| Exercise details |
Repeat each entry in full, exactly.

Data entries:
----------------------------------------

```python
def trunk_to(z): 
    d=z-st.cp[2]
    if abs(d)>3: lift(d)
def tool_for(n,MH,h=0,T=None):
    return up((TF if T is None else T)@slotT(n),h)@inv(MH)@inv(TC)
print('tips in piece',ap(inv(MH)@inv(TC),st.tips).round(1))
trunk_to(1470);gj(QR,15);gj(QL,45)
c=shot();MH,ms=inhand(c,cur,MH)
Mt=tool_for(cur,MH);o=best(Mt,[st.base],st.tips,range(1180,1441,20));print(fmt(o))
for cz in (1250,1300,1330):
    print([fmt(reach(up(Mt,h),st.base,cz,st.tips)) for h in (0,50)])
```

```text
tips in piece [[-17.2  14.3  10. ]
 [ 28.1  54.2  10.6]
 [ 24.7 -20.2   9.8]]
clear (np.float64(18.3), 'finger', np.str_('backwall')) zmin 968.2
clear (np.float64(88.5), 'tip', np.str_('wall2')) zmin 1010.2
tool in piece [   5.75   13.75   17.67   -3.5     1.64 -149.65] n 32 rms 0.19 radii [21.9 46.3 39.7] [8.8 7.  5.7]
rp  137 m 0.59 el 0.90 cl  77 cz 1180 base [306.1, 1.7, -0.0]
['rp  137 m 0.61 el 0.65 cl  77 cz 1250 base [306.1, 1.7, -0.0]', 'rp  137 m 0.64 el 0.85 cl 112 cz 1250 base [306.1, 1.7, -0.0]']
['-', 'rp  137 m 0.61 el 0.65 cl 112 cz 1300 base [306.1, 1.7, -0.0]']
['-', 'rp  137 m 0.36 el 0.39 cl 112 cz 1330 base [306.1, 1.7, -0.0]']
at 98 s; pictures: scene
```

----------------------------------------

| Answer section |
```python
def trunk_to(z): 
    d=z-st.cp[2]
    if abs(d)>3: lift(d)
def tool_for(n,MH,h=0,T=None):
    return up((TF if T is None else T)@slotT(n),h)@inv(MH)@inv(TC)
print('tips in piece',ap(inv(MH)@inv(TC),st.tips).round(1))
trunk_to(1470);gj(QR,15);gj(QL,45)
c=shot();MH,ms=inhand(c,cur,MH)
Mt=tool_for(cur,MH);o=best(Mt,[st.base],st.tips,range(1180,1441,20));print(fmt(o))
for cz in (1250,1300,1330):
    print([fmt(reach(up(Mt,h),st.base,cz,st.tips)) for h in (0,50)])
```

```text
tips in piece [[-17.2  14.3  10. ]
 [ 28.1  54.2  10.6]
 [ 24.7 -20.2   9.8]]
clear (np.float64(18.3), 'finger', np.str_('backwall')) zmin 968.2
clear (np.float64(88.5), 'tip', np.str_('wall2')) zmin 1010.2
tool in piece [   5.75   13.75   17.67   -3.5     1.64 -149.65] n 32 rms 0.19 radii [21.9 46.3 39.7] [8.8 7.  5.7]
rp  137 m 0.59 el 0.90 cl  77 cz 1180 base [306.1, 1.7, -0.0]
['rp  137 m 0.61 el 0.65 cl  77 cz 1250 base [306.1, 1.7, -0.0]', 'rp  137 m 0.64 el 0.85 cl 112 cz 1250 base [306.1, 1.7, -0.0]']
['-', 'rp  137 m 0.61 el 0.65 cl 112 cz 1300 base [306.1, 1.7, -0.0]']
['-', 'rp  137 m 0.36 el 0.39 cl 112 cz 1330 base [306.1, 1.7, -0.0]']
at 98 s; pictures: scene
```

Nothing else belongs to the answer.